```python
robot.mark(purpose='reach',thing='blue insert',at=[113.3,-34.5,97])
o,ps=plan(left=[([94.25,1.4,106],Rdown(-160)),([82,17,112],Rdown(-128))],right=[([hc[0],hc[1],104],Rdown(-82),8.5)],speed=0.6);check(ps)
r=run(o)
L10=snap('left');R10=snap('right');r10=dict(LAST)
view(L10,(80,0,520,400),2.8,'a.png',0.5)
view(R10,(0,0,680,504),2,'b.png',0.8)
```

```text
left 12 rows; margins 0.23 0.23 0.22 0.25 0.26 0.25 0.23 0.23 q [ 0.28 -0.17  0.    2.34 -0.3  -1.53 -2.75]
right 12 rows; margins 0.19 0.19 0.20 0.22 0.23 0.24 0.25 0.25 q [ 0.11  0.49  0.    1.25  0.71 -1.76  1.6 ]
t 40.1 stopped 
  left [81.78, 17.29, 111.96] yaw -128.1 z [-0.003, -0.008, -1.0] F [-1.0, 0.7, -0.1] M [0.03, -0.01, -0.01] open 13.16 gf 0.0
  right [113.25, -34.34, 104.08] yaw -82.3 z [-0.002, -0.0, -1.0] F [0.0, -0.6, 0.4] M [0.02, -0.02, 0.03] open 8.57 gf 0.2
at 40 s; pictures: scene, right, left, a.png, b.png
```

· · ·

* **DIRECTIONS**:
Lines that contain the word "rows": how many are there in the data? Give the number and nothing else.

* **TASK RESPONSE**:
2